Josephine Baker #1121
$ 8.00
Caption from poster__
Josephine Baker
Freda Josephine McDonald, was a French dancer, actress and singer. She was given the nicknames "Black Venus," "Black Pearl" and "Creole Goddess." She renounced her American citizenship in 1937 and became a citizen of France. Though based in France, she supported the American Civil Rights Movement during the 1950s, and protested racism in her own unique way, adopting twelve multi-ethnic orphans, whom she called her "Rainbow Tribe." She also refused to perform for segregated audiences in the United States and worked with the NAACP. For some time she lived with all of her children and an enormous staff in a castle, Château de Milandes, in the Dordogne in France. (Baker had only one child of her own, stillborn in 1941, an incident that precipitated an emergency hysterectomy.) In 1963, she spoke at the March on Washington at the side of the Rev.

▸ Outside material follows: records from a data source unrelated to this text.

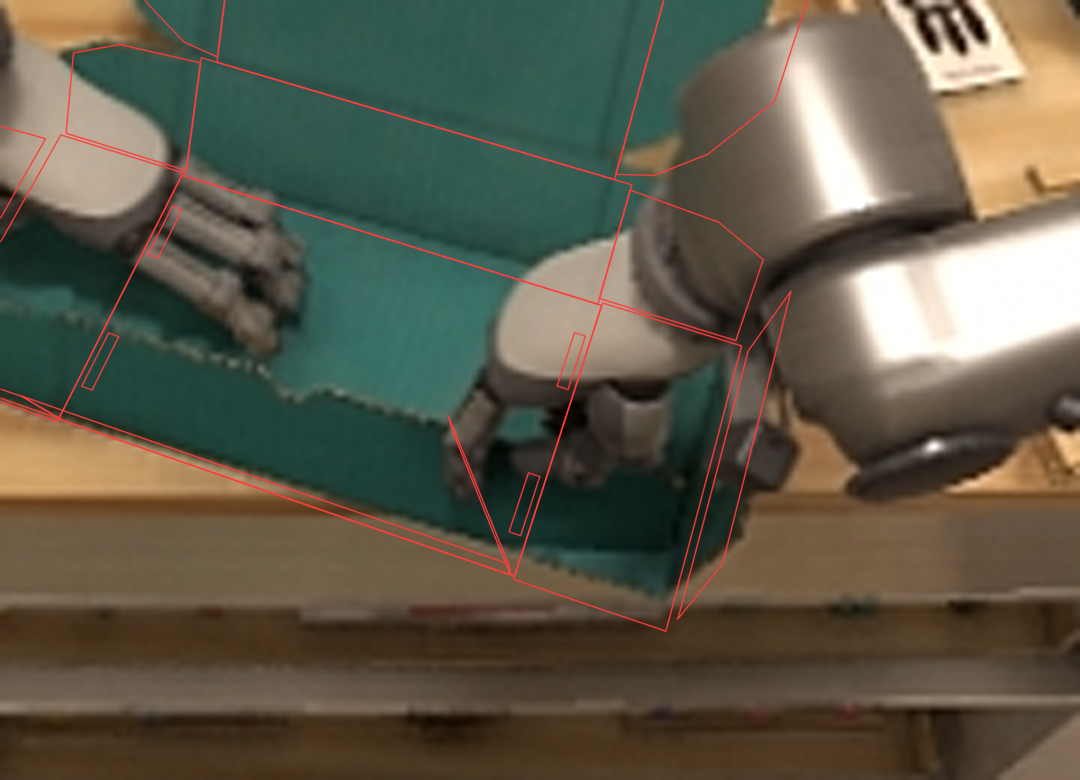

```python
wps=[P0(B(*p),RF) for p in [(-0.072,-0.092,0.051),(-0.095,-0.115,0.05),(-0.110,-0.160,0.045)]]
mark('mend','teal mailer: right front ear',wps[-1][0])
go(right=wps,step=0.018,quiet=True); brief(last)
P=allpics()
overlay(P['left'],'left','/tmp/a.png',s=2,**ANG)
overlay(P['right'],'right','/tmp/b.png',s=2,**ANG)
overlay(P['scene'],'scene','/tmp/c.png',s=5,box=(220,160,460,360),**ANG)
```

Dr. Martin Luther King, Jr. Wearing her Free French uniform with her Legion of Honor decoration, she was the only woman to speak at the rally. As mentioned above on tours of the United States she refused to perform in segregated nightclubs. Her insistence on mixed audiences helped to integrate shows in Las Vegas, Nevada. Nevertheless, her career was on a downturn and she was near bankruptcy until she was bailed out and given an apartment by her close friend, Princess Grace of Monaco, another expatriate American living in Europe.